AI Article Synopsis

  • The study analyzed outcomes of patients with prior pelvic surgery or radiation who underwent robot-assisted radical cystectomy (RARC) from 2005-2018.
  • Patients were categorized into three complexity grades based on their surgical history, with higher grades reflecting more extensive previous surgeries or radiation.
  • Results showed that higher complexity groups (grades 2 and 3) experienced more complications within 90 days post-surgery, but there was no increase in readmission rates among these patients.

Article Abstract

Objective: To report the outcomes of patients who underwent robot-assisted radical cystectomy (RARC) and have a history of previous pelvic surgery and/or radiation.

Methods: Retrospective review of our prospectively maintained database between 2005 and 2018. Patients were divided into 3 groups based on surgical complexity; Complexity grade 1 included patients who did not have any history of prior pelvic surgery or radiation (n = 323); Complexity grade 2 included those who had history of a single pelvic surgery or radiation (n = 186); and Complexity grade 3 included those who had history of 2 or more pelvic surgeries, or one or more pelvic surgery and radiation (n = 80).
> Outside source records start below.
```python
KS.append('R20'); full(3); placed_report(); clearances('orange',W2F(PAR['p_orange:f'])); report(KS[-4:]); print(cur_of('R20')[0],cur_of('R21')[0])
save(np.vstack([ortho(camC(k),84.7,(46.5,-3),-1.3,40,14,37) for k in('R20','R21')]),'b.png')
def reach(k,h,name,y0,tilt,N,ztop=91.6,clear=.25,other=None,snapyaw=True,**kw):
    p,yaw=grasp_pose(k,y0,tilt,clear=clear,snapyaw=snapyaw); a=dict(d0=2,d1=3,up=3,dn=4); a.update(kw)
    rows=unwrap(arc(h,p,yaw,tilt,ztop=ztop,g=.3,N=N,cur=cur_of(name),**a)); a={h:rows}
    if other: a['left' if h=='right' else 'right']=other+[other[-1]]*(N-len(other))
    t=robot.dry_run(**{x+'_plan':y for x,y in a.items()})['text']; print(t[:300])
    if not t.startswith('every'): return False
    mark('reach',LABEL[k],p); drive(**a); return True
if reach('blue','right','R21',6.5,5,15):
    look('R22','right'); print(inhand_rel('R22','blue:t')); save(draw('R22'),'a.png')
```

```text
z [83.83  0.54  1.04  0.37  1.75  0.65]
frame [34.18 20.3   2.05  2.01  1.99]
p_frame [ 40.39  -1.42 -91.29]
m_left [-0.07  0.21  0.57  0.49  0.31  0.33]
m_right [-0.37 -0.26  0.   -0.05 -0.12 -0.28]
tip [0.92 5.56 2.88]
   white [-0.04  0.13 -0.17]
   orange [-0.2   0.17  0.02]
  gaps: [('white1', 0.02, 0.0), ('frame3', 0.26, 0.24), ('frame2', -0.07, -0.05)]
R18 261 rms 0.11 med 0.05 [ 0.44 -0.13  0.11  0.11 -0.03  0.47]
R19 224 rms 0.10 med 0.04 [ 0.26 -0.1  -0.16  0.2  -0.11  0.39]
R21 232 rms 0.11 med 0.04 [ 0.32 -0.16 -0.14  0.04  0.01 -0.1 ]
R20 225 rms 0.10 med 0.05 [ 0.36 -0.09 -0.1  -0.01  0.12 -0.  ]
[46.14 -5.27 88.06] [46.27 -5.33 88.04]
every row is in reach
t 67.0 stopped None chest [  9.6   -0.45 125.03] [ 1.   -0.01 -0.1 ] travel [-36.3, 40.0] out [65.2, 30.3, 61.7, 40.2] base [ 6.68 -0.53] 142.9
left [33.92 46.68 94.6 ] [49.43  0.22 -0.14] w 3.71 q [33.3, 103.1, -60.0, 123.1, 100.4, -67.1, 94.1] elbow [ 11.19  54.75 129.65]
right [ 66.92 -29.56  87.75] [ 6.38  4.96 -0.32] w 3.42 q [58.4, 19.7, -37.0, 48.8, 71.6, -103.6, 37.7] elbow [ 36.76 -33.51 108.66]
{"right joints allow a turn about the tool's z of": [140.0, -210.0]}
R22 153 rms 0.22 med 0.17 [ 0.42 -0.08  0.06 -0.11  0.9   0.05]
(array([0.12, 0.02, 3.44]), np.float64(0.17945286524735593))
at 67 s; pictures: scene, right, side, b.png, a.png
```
All groups were compared in terms of perioperative outcomes. Multivariate linear and logistic regression models were used to depict the predictors of operative time, ≥500 ml blood loss, 90-day complications, high grade complications, and readmissions.

Results: Complexity grades 2 and 3 exhibited higher 90-day complications compared to CG1 (CG3: 74%, CG1: 59%, CG2: 68%, P = .02), and high grade complications (CG3: 24%, CG1: 13%, CG2 18%, P = .03). On multivariate linear and logistic regression models, CG 3 was significantly associated with higher 90-day complications (OR 2.18, 95% CI 1.21-3.94, P <.01) but not significantly associated with higher rates of significant blood loss, longer operative time, 90-day high grade complications and readmissions.

Conclusion: Patients with higher complexity of the surgical field exhibited more complications after robot-assisted radical cystectomy, but not readmissions.